转眼到了正洋集团的门口。安若费力地解着安全带,总也解不开。程少臣也不帮她,只顾在置物柜里翻来翻去。
安若想,真是小气,这样容易生气。终于解开,打开车门正准备走,不想程少臣伸手递过一个盒子,甚是精美。
又来这一套,安若瞅一眼盒上的logo,兴致缺缺;挤一个笑容给他看:“其实不用麻烦,你何不直接折合现金给我。

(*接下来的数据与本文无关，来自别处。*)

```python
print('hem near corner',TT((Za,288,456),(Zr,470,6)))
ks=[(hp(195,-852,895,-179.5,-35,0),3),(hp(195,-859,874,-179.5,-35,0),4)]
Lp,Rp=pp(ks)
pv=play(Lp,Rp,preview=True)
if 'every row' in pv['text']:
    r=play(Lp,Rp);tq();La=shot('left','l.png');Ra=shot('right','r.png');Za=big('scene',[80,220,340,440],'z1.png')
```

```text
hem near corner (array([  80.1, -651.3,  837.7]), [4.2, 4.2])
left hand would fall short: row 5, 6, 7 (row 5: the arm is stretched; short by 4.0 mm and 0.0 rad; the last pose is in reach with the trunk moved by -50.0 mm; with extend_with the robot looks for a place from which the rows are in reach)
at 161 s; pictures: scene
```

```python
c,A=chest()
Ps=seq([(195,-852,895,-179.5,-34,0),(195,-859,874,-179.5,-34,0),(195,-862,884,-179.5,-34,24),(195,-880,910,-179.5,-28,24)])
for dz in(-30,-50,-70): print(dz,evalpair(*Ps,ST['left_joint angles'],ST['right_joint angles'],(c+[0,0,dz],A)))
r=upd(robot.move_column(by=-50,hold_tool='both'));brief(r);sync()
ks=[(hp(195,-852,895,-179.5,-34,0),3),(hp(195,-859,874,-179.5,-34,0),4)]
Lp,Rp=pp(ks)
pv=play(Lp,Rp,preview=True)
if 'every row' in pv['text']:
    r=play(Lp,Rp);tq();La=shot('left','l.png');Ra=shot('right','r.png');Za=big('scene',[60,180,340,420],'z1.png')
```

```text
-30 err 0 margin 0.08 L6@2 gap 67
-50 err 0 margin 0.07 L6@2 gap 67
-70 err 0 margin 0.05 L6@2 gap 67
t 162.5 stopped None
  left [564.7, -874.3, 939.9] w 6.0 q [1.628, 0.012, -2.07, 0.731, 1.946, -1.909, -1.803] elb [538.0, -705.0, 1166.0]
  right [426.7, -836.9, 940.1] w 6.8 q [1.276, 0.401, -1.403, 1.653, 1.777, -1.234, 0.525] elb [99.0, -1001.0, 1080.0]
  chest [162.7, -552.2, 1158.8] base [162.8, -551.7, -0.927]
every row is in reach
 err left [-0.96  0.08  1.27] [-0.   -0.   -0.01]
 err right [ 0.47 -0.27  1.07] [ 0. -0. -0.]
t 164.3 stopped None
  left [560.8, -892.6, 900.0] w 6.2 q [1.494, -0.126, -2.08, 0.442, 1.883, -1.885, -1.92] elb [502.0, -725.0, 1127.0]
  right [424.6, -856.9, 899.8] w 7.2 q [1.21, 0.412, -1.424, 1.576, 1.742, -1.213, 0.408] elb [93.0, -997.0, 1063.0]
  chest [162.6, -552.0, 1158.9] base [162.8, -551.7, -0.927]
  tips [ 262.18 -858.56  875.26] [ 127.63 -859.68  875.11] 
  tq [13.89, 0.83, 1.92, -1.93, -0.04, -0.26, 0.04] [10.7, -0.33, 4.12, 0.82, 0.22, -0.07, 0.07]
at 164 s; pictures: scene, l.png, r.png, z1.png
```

还有,谢谢你特意送我上班。”
转身便要走时,听见程少臣在背后悠悠地说:“俗不可耐,不解风情,喜怒无常。”回头见他斜倚在驾驶座上,微抿着唇,似笑非笑地看着她。
沈安若自觉理亏,转身看公司门前并没有人,于是探身上前在他颊上敷衍地碰了一下。
可惜没涂口红,不然倒是可以弄脏他的脸。安若在电梯上边坏心地想,边打开盒子,是tiffany的穿针式滴水钻石耳坠,十分雅致秀气,钻粒倒是够大;款式也果然十分适合她。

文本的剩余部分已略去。